Last year, Jeff Forshaw, a professor at the University of Manchester, told Britain's Guardian newspaper, "It is probably too soon to speculate on when the first full-scale quantum computer will be built but recent progress indicates that there is every reason to be optimistic."

"I don't think we're likely to have the type of quantum computer the NSA wants within at least five years, in the absence of a significant breakthrough maybe much longer," Lloyd said in a recent interview.

However, some companies claim to already be producing small quantum computers. A Canadian company, D-Wave Systems, says it has been making quantum computers since 2009. In 2012, it sold a $US10 million version to Google, NASA and the Universities Space Research Association, according to reports.

That quantum computer, however, would never be useful for breaking public key encryption such as RSA.

"Even if everything they're claiming is correct, that computer, by its design, cannot run Shor's algorithm," said Matthew Green, a research professor at the Johns Hopkins Information Security Institute, referring to the algorithm that could be used to break encryption such as RSA.

Experts believe one of the largest hurdles to breaking encryption with a quantum computer is building a computer with enough qubits, which is difficult given the very fragile state of quantum computers. By the end of September, the NSA expected to be able to have some basic building blocks, which it described in a document as "dynamical decoupling and complete quantum control on two semiconductor qubits".
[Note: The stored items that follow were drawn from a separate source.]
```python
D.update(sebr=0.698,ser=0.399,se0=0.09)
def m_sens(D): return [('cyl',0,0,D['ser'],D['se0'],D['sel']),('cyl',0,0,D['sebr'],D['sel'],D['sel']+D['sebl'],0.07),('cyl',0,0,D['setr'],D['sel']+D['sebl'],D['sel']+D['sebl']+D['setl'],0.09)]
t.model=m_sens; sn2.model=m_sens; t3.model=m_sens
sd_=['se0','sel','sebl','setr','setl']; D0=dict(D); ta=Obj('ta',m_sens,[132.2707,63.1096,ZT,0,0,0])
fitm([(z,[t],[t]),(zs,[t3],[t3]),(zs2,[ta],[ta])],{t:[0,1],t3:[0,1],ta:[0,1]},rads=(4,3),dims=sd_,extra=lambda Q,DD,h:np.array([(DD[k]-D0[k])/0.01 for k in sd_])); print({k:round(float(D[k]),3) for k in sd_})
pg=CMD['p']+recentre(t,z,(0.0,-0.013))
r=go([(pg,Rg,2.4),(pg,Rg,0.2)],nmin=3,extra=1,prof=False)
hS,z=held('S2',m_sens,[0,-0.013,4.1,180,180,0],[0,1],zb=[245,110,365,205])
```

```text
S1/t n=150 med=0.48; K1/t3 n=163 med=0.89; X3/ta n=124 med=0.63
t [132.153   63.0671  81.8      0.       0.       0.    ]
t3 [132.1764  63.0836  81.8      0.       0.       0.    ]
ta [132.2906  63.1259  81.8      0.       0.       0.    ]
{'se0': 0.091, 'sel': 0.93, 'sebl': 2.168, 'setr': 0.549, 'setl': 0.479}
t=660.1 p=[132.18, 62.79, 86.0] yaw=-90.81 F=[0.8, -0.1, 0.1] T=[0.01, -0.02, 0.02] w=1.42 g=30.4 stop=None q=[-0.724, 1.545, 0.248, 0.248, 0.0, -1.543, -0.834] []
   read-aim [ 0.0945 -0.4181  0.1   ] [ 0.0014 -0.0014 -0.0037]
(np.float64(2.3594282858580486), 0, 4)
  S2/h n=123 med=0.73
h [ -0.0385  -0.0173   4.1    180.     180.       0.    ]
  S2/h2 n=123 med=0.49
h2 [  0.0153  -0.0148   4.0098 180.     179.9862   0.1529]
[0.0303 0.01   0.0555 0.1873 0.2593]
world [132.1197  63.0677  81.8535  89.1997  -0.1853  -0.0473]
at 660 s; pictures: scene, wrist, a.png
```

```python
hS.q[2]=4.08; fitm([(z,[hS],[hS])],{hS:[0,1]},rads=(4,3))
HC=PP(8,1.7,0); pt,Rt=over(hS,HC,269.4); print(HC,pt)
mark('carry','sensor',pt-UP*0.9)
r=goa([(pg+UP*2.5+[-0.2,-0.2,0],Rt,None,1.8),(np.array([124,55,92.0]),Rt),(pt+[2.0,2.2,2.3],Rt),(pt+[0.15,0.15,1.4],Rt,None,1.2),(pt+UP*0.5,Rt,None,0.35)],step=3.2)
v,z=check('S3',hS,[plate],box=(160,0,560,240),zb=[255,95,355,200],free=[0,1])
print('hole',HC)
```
"That's a great step, but it's a pretty small step on the road to building a large-scale quantum computer," Lloyd said.

A quantum computer capable of breaking cryptography would need hundreds or thousands more qubits than that.

The budget for the National Intelligence Program, commonly referred to as the "black budget", details the "Penetrating Hard Targets" project and noted that this step "will enable initial scaling towards large systems in related and follow-on efforts".

Another project, called the "Owning the Net", is using quantum research to support the creation of new quantum-based attacks on encryptions such as RSA, documents show.

"The irony of quantum computing," Lidar said, "is that if you can imagine someone building a quantum computer that can break encryption a few decades into the future, then you need to be worried right now."

smh.com.au 3 Jan 2014

If this technology and its use was used by another company or country, then it would be declared as a 'terrorist' act, and the USA would invade and kill all civilians in the process, labeling them as terrorists.

How ironic, from a country that is the world's largest warmonger and 'paranoid' that every single human has to be spied upon as they could (read are) a potential threat, where the real threats to humanity come from within the government of the US.